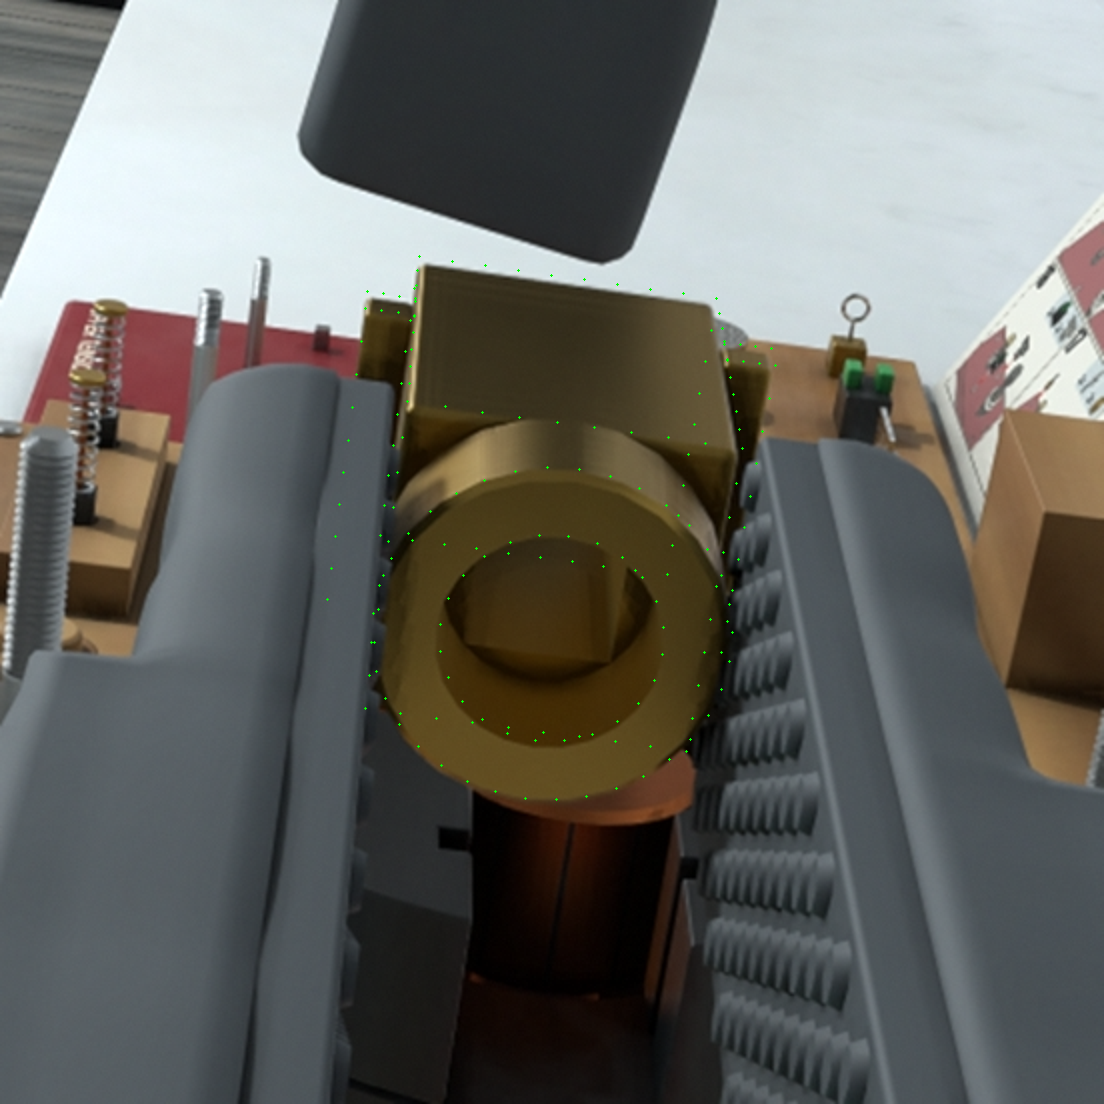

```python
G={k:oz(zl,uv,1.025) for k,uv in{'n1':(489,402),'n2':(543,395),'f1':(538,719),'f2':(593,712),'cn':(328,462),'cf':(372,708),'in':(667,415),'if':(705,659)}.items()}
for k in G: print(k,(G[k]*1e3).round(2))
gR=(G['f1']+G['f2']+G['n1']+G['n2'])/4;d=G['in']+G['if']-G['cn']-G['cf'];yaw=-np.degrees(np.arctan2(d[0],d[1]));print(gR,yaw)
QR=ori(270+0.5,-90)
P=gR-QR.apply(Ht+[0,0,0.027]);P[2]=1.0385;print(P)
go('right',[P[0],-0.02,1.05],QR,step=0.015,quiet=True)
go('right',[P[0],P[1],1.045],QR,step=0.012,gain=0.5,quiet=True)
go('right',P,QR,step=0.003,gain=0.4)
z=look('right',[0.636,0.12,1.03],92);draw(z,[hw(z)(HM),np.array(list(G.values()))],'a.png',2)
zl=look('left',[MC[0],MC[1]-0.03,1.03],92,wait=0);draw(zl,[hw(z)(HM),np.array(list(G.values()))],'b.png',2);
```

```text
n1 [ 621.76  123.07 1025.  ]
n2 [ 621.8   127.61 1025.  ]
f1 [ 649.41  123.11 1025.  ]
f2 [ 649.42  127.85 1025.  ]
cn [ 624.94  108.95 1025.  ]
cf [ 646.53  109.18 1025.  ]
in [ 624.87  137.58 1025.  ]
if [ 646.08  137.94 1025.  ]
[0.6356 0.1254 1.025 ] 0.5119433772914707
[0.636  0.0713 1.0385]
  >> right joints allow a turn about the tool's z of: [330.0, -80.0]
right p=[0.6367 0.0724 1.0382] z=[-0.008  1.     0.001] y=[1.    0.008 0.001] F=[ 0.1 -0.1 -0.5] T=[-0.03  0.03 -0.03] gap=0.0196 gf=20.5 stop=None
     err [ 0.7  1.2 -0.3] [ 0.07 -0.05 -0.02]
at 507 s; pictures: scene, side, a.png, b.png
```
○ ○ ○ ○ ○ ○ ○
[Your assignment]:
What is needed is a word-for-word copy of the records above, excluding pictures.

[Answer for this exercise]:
```python
G={k:oz(zl,uv,1.025) for k,uv in{'n1':(489,402),'n2':(543,395),'f1':(538,719),'f2':(593,712),'cn':(328,462),'cf':(372,708),'in':(667,415),'if':(705,659)}.items()}
for k in G: print(k,(G[k]*1e3).round(2))
gR=(G['f1']+G['f2']+G['n1']+G['n2'])/4;d=G['in']+G['if']-G['cn']-G['cf'];yaw=-np.degrees(np.arctan2(d[0],d[1]));print(gR,yaw)
QR=ori(270+0.5,-90)
P=gR-QR.apply(Ht+[0,0,0.027]);P[2]=1.0385;print(P)
go('right',[P[0],-0.02,1.05],QR,step=0.015,quiet=True)
go('right',[P[0],P[1],1.045],QR,step=0.012,gain=0.5,quiet=True)
go('right',P,QR,step=0.003,gain=0.4)
z=look('right',[0.636,0.12,1.03],92);draw(z,[hw(z)(HM),np.array(list(G.values()))],'a.png',2)
zl=look('left',[MC[0],MC[1]-0.03,1.03],92,wait=0);draw(zl,[hw(z)(HM),np.array(list(G.values()))],'b.png',2);
```

```text
n1 [ 621.76  123.07 1025.  ]
n2 [ 621.8   127.61 1025.  ]
f1 [ 649.41  123.11 1025.  ]
f2 [ 649.42  127.85 1025.  ]
cn [ 624.94  108.95 1025.  ]
cf [ 646.53  109.18 1025.  ]
in [ 624.87  137.58 1025.  ]
if [ 646.08  137.94 1025.  ]
[0.6356 0.1254 1.025 ] 0.5119433772914707
[0.636  0.0713 1.0385]
  >> right joints allow a turn about the tool's z of: [330.0, -80.0]
right p=[0.6367 0.0724 1.0382] z=[-0.008  1.     0.001] y=[1.    0.008 0.001] F=[ 0.1 -0.1 -0.5] T=[-0.03  0.03 -0.03] gap=0.0196 gf=20.5 stop=None
     err [ 0.7  1.2 -0.3] [ 0.07 -0.05 -0.02]
at 507 s; pictures: scene, side, a.png, b.png
```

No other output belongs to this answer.